Storia di Sara

Stagione 1, Episodio 2

…”Cogito, ergo sum !” … Quando m’imbattei in questa frase (avevo circa 15 anni) la feci mia, usandola come fondamenta delle mie future certezze! Era rassicurante e tutto filò liscio, finché …nel mezzo del cammin di nostra vita…non inciampai in un acronimo…LGS Lennox – Gastaut – Sindrome… La mia (nostra) secondogenita (fino ad allora sana, vivace, curiosa come sua sorella) ne era affetta!!!

Doc: …una malattia rara … mica possono essere tutte diffuse
Doc: …non c’è cura …ma la ricerca, sì
Doc: …dovrà indossare un caschetto, sa per ridurre i danni dovuti alle frequenti e rovinose cadute … OK..
Doc: …sta perdendo autonomia sulle funzioni fisiologiche … in qualche modo faremo, gli ausili ci sono, poi è una condizione temporanea, prima che diventi grande, la ricerca avrà trovato una soluzione anche a questo!
Doc: …probabilmente non imparerà a scrivere … poco male, ci sono certi asini in giro…pensai
Doc: … non sarà in grado di leggere … lo farò io per lei, sarà bello! In futuro potrà usare quei sistemi di lettura computerizzata
Doc: …e ammesso che ci riesca non ne capirà il senso

Della diagnosi (arrivata dopo varie peregrinazioni già raccontate) comunicataci con tatto e realistica sobrietà, non riuscivo ad afferrare null’altro che la futura e permanente incapacità di nostra figlia a…” cogitare ” autonomamente. Le mie solide certezze erano crollate, anzi implose!!!

Tornammo a casa con la mestizia nel cuore.

Ci trascinammo per qualche tempo in questa nuova condizione – fuori dal tempo e dallo spazio – cercando di conviverci, osteggiarla, accettarla… mentre Sara sembrava ogni giorno più il fantasma di se stessa.

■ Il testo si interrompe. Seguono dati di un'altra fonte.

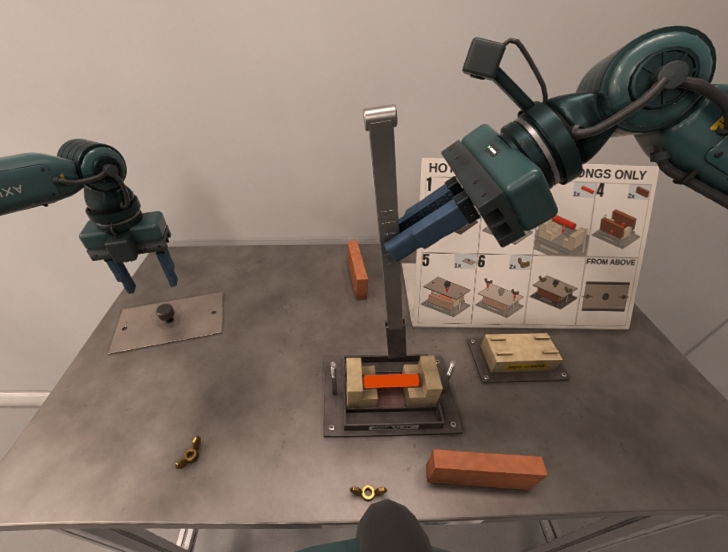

Rimasi di tali convinzioni fin quando, per caso, mi accorsi che qualche filo in quella testolina era ancora collegato bene. Memoria? Logica? Intuito? Non saprei dirlo, ma funzionava. Era un giorno come un altro. Pioveva e sua sorella stava giocando online al computer. Per problemi di connessione, chiuse il programma e si dedicò ad altro finché la sua attenzione non venne richiamata dalla sorellina che le mostrò qualcosa che per noi fu una vera e propria rivelazione. Era riuscita a ritrovare lo stesso gioco e a ritornare allo stesso punto dove era arrivata sua sorella poco prima. Ciò dimostrava che quel fantasma era ancora vivo. Significava che, in qualche modo, era capace di capire e di interagire. Quel modo era ovviamente un modo tutto suo, ma era un modo.
Così capii che la ricerca più importante da quel momento non sarebbe più stata la ricerca di una diagnosi, bensì la ricerca di quel “modo”. Iniziò così una frenetica ricerca di nuove prospettive, nuovi punti di vista, metodi di apprendimento, di insegnamento, nuovi equilibri familiari e nuove strategie e stratagemmi (sopratutto!) per poter applicare il tutto. Fissammo dei macro obiettivi (ma non i tempi), da raggiungere attraverso infiniti e molteplici micro obiettivi e navigammo a vista correggendo la rotta di volta in volta. Capito il modo di procedere, fu il momento di declinarlo a tutti gli aspetti della routine quotidiana: così, grazie a una sinergia tra famiglia, scuola, medici, terapisti, allenatori, etc. abbiamo trovato la giusta strada. Strada che ha portato Sara a raggiungere un’autonomia quasi totale.
Sembra incredibile, ma in 9 anni sono cambiate tante cose e tante volte. Non so se questo risultato sarà duraturo e non so nemmeno cosa veramente abbia fatto la differenza nel miglioramento di Sara, so soltanto che, aldilà dell’obiettivo, la differenza l’ha fatta il modo in cui l’abbiamo raggiunto. Il non arrendersi all’evidenza della diagnosi, la ricerca di nuove prospettive ha creato delle possibilità!
Ricerca non è solo diagnosi o farmaco, ricerca è una condizione.